Malcolm Mackenzie, New Zealand Tree Grower August 2013.
We have recently harvested a woodlot planted in 1989. The planting regime chosen was as a result of a Waitomo branch farm forestry branch trip to the Bay of Plenty and may surprise a few foresters. On that trip we visited Geoff and Gill Brann and saw their many woodlots. Their youngest plantings used high GF trees planted at eight metre by eight metre spacing giving a stocking rate of about 200 stems per hectare. It would not be recommended now and for most of the past 20 years I have considered it a blunder. But as you will see soon read, it turned out to be a very profitable blunder.
Good genetics and pruning
We sourced our planting stock via Mike Smith who at the time was organising bulk purchases of trees for his fellow Taupo branch members. They were GF 22 seedlings, the highest available at the time. With such a low stocking rate there is little room for error and we achieved virtually 100 per cent survival. We only lost a few trees to hares in the first year and to wind damage over subsequent years.

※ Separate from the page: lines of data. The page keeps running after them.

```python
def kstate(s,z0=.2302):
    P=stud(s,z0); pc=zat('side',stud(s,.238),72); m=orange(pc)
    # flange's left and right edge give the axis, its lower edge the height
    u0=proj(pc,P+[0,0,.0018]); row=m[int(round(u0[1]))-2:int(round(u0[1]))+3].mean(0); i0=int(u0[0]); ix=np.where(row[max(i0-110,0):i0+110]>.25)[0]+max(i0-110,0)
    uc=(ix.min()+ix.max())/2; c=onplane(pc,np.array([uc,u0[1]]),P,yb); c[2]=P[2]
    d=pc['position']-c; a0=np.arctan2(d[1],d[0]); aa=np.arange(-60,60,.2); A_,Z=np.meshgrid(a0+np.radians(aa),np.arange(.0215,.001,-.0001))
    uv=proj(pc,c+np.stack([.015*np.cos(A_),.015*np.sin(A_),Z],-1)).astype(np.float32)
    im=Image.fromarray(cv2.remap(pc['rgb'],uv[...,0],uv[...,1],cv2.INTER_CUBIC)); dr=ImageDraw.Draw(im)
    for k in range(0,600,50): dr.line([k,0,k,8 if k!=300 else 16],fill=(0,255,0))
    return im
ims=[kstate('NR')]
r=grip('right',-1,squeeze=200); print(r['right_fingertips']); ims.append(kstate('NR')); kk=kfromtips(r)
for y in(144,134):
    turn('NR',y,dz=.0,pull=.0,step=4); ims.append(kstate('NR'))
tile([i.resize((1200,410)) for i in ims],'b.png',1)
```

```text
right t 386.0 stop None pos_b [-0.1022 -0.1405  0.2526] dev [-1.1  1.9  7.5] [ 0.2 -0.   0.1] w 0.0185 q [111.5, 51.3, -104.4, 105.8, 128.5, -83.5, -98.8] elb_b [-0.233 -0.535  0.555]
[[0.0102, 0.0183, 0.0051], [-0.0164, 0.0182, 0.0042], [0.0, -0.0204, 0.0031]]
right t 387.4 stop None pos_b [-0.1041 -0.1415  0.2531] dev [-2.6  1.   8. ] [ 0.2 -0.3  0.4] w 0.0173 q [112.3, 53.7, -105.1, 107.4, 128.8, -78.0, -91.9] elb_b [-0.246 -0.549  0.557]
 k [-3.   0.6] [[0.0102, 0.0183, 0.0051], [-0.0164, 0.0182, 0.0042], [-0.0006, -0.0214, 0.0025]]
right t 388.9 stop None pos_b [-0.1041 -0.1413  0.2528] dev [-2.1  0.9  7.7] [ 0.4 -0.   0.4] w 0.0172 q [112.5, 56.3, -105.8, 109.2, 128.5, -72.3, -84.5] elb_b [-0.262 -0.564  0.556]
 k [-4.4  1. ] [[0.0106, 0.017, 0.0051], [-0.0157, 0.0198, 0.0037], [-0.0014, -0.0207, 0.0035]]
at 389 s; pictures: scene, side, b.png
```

I quickly realised that such a low stocking rate left no room for tree form selection, but luckily the good genetics meant poor form was a rarity. I pruned the trees intensively as the pruned logs were likely to provide the bulk of the final return. The average pruned height was between eight and nine metres.
Well before our harvest window I showed the three hectare block to Carl Hanna and Chris Bridge of Wood Marketing Services so that it would be on their radar when the market was right. That time arrived this summer with good export markets for pruned logs and rising prices for the branched export grades. The harvest began in early January and below is a summary of the grade out turn and financial returns.
|Average gross returns||$125 a tonne|
|Transport and cartage||$23.5 a tonne|
|Logging||$32 a tonne|
|Tracks and roads||$4 a tonne|
|Harvest management||$4.50 a tonne|
|Net return||$61 a tonne|
|Net return per hectare||$36,600|
The total harvest produced a total of 1,806 tonnes which was just over 600 tonnes a hectare. This is good for 23-year-old trees, particularly at such a low stocking rate.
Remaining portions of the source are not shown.